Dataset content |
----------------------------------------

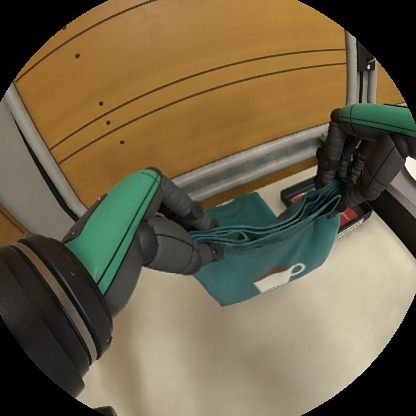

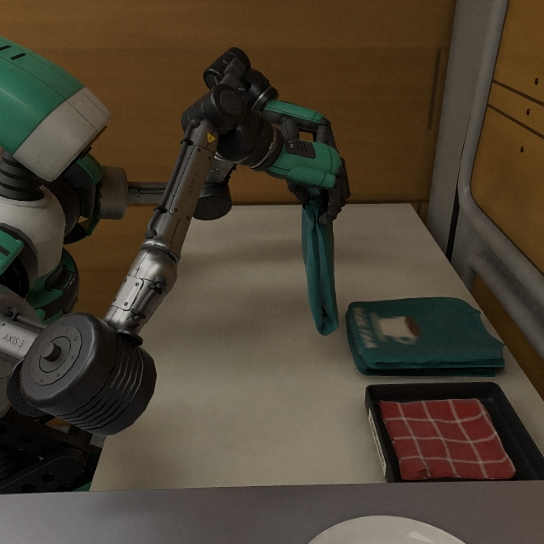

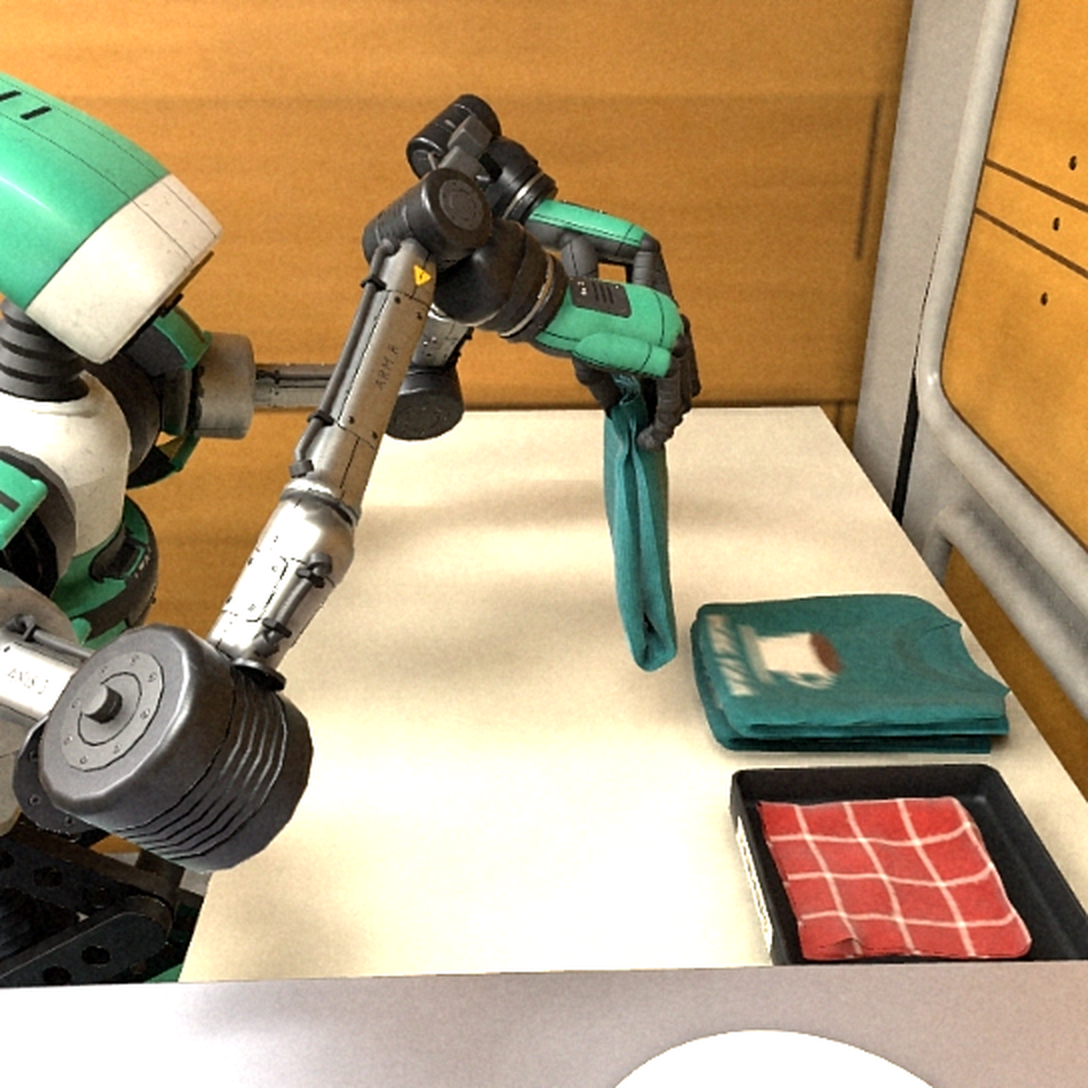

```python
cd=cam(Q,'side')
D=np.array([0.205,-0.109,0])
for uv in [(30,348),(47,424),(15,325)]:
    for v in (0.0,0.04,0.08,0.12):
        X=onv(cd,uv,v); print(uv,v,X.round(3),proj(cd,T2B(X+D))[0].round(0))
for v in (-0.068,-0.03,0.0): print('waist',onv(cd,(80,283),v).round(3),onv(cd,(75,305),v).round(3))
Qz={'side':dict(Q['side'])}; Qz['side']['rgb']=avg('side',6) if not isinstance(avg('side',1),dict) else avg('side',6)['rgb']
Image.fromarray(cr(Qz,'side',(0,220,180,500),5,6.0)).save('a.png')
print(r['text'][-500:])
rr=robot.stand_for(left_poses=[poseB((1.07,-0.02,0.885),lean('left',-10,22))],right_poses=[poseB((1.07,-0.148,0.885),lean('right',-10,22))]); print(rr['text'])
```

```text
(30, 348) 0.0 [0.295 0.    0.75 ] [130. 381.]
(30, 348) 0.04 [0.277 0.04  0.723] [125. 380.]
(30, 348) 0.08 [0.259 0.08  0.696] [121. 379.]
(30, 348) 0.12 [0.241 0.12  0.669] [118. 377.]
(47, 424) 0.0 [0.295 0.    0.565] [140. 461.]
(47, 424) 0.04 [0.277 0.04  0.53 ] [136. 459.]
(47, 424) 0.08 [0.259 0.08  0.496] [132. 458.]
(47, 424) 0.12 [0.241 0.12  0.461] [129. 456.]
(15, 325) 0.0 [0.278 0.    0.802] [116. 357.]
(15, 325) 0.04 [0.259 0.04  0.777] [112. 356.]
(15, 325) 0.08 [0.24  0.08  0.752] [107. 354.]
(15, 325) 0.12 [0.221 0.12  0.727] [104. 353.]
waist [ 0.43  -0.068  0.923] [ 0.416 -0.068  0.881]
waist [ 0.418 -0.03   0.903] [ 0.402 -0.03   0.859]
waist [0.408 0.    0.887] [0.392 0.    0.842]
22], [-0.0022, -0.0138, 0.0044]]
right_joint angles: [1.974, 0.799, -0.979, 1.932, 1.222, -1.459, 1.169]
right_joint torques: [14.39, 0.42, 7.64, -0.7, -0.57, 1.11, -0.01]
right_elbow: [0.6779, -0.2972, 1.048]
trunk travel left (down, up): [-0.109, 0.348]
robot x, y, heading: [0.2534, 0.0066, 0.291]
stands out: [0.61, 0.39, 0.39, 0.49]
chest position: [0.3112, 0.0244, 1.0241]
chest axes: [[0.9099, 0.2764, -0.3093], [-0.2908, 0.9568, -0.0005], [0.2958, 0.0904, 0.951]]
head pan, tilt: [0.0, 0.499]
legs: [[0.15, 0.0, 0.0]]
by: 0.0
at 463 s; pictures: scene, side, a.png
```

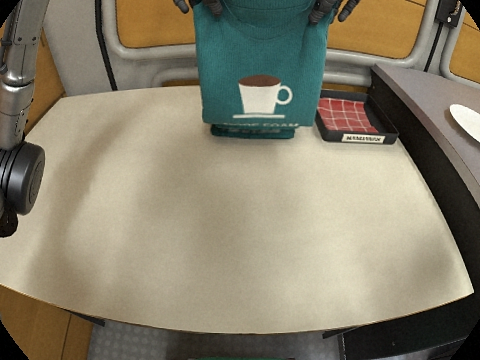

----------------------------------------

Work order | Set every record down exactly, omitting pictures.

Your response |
```python
cd=cam(Q,'side')
D=np.array([0.205,-0.109,0])
for uv in [(30,348),(47,424),(15,325)]:
    for v in (0.0,0.04,0.08,0.12):
        X=onv(cd,uv,v); print(uv,v,X.round(3),proj(cd,T2B(X+D))[0].round(0))
for v in (-0.068,-0.03,0.0): print('waist',onv(cd,(80,283),v).round(3),onv(cd,(75,305),v).round(3))
Qz={'side':dict(Q['side'])}; Qz['side']['rgb']=avg('side',6) if not isinstance(avg('side',1),dict) else avg('side',6)['rgb']
Image.fromarray(cr(Qz,'side',(0,220,180,500),5,6.0)).save('a.png')
print(r['text'][-500:])
rr=robot.stand_for(left_poses=[poseB((1.07,-0.02,0.885),lean('left',-10,22))],right_poses=[poseB((1.07,-0.148,0.885),lean('right',-10,22))]); print(rr['text'])
```

```text
(30, 348) 0.0 [0.295 0.    0.75 ] [130. 381.]
(30, 348) 0.04 [0.277 0.04  0.723] [125. 380.]
(30, 348) 0.08 [0.259 0.08  0.696] [121. 379.]
(30, 348) 0.12 [0.241 0.12  0.669] [118. 377.]
(47, 424) 0.0 [0.295 0.    0.565] [140. 461.]
(47, 424) 0.04 [0.277 0.04  0.53 ] [136. 459.]
(47, 424) 0.08 [0.259 0.08  0.496] [132. 458.]
(47, 424) 0.12 [0.241 0.12  0.461] [129. 456.]
(15, 325) 0.0 [0.278 0.    0.802] [116. 357.]
(15, 325) 0.04 [0.259 0.04  0.777] [112. 356.]
(15, 325) 0.08 [0.24  0.08  0.752] [107. 354.]
(15, 325) 0.12 [0.221 0.12  0.727] [104. 353.]
waist [ 0.43  -0.068  0.923] [ 0.416 -0.068  0.881]
waist [ 0.418 -0.03   0.903] [ 0.402 -0.03   0.859]
waist [0.408 0.    0.887] [0.392 0.    0.842]
22], [-0.0022, -0.0138, 0.0044]]
right_joint angles: [1.974, 0.799, -0.979, 1.932, 1.222, -1.459, 1.169]
right_joint torques: [14.39, 0.42, 7.64, -0.7, -0.57, 1.11, -0.01]
right_elbow: [0.6779, -0.2972, 1.048]
trunk travel left (down, up): [-0.109, 0.348]
robot x, y, heading: [0.2534, 0.0066, 0.291]
stands out: [0.61, 0.39, 0.39, 0.49]
chest position: [0.3112, 0.0244, 1.0241]
chest axes: [[0.9099, 0.2764, -0.3093], [-0.2908, 0.9568, -0.0005], [0.2958, 0.0904, 0.951]]
head pan, tilt: [0.0, 0.499]
legs: [[0.15, 0.0, 0.0]]
by: 0.0
at 463 s; pictures: scene, side, a.png
```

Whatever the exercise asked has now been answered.